Unified ID 2.0 is highly likely to be the new currency of the open internet, and The Trade Desk stands to gain the most from this situation. Investors of the Trade Desk have nothing to worry about. The future is bright.
Q2'21 results: Beat-Beat-Raise: 13% beat on revenue, 4% on EBITDA and 3% on guidance.
• Revenue grew +101% to $280M (vs. +37% Y/Y in Q1) vs. a guidance of +87%.
• Operating margin was 22% (+33pp Y/Y).
• Adjusted EBITDA margin was 42% (+32pp Y/Y).
• Cash flow from operations in H1 FY21 was $85M (vs. $149M in H1 FY20).
• Cash and short-term investments on the balance sheet was $0.7B.
• Customer retention over 95% for the past 7 years.
• Guidance for Q3 FY21 is +31% Y/Y, and an adjusted EBITDA margin of about 35%.
What I like most is the consistent beat and raise performance each quarter. TTD has beaten the expectations in all 20 quarters on both revenue and EPS. Exceptional execution. So if any investor's bear case is due to the 'lofty valuation' then they are into a big wake-up call.
Imagine that TTD keeps beating estimates by 7% each year (average of the last 20Qs) and raise guidance by another 5%...that 12% additional growth each year. So we can start with 2021 revenue at $1B, with the projected growth of 20% for the next 10 years, thats $6B in 2031, but with the additional 7% growth compounded over this period, it could be over $10B. TTD wouldn't be so expensive at just 5x EV/S and possibly 15xPE (for a SaaS-like business)
Highlights:
+The company officially launched its new trading platform Solimar.
+On CTV, the biggest driver of growth for TTD:
The big driver for the exceptional growth was CTV. Jeff Green, The Trade Desk's founder and CEO on the conference call:
"[...] Even as our overall business doubled over the second quarter last year, our CTV business significantly outpaced that growth"
[...] But now we're starting to see our CTV strategy scale more broadly around the world. For example, our CTV revenue in Europe was up more than tenfold in the second quarter.
[...] The Trade Desk has reached more households via CTV in the U.S. today than are reachable through linear TV.
[...] When compared to parallel linear TV ad campaigns, CTV delivered a 51% incremental reach and a 4x improvement when analyzing cost per household reach.
NBC estimates that the split of consumers for its digital properties and linear TV will be 50/50 at the end of 2022, from 70%/30% linear/digital today.
Founder-CEO Jeff Green explained:
“Revenue more than doubled year-over-year to $280 million in the second quarter. Our growth speaks to The Trade Desk’s position as the default DSP for the open internet. Nowhere is this more apparent than in Connected TV, as more premium streaming inventory becomes available to meet growing marketer demand for data-driven TV advertising.
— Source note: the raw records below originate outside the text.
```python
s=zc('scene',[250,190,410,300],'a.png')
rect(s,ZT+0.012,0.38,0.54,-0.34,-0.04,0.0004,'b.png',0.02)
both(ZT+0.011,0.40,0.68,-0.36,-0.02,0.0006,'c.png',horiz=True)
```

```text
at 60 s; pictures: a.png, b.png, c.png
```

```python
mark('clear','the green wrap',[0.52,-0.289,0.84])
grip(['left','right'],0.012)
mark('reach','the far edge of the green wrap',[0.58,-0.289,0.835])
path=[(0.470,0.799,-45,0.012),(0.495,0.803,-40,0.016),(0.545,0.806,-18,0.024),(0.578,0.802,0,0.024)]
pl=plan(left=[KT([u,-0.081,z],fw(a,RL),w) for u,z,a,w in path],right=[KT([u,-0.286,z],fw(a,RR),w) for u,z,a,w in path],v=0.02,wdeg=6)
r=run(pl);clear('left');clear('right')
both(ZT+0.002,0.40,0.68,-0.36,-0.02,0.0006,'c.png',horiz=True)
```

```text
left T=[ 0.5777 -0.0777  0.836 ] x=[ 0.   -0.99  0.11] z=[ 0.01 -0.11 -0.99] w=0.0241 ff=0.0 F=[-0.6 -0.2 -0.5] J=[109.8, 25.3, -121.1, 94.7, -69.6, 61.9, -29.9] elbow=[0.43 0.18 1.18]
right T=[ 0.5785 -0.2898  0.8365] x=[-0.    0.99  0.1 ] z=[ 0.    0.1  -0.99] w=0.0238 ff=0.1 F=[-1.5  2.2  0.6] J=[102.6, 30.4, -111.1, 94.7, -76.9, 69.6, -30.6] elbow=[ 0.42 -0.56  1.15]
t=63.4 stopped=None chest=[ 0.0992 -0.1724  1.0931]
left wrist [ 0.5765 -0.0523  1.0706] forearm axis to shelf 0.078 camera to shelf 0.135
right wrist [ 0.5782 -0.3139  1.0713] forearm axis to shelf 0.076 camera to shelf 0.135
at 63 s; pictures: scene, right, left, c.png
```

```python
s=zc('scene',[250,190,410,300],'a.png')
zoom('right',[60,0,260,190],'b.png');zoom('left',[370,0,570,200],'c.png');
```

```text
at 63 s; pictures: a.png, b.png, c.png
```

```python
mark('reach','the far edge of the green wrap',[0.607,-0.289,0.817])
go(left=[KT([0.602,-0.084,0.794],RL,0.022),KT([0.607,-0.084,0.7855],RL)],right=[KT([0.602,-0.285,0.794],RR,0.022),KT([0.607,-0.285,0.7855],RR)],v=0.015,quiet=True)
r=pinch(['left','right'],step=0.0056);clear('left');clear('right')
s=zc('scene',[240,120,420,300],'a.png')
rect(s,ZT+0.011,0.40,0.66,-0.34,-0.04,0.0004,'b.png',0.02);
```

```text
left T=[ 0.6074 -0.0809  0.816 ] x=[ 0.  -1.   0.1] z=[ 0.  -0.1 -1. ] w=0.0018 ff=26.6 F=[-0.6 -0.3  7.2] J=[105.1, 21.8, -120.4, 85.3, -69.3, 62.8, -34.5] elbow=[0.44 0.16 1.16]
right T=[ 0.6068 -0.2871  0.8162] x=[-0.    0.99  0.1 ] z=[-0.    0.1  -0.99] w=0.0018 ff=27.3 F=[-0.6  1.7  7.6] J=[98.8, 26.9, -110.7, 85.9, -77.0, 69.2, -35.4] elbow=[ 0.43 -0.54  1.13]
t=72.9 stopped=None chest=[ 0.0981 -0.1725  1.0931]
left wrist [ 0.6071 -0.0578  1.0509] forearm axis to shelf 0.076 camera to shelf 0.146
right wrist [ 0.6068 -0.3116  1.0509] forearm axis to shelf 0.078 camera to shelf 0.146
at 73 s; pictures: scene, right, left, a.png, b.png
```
From a customer perspective, more of the world’s leading brands, and their agencies, joined our platform, or expanded their relationship with us. This, and our robust international growth in the second quarter, gives us tremendous optimism moving forward. We also recently launched our new trading platform, Solimar, the biggest product launch in our company’s history. Solimar allows advertisers to take advantage of many opportunities in front of them today, with features such as simple and secure onboarding of first-party data; the industry’s most advanced cross-channel measurement marketplace; and advanced, multi-level goal-setting which allows our KOA AI technology to optimize campaigns for the trader.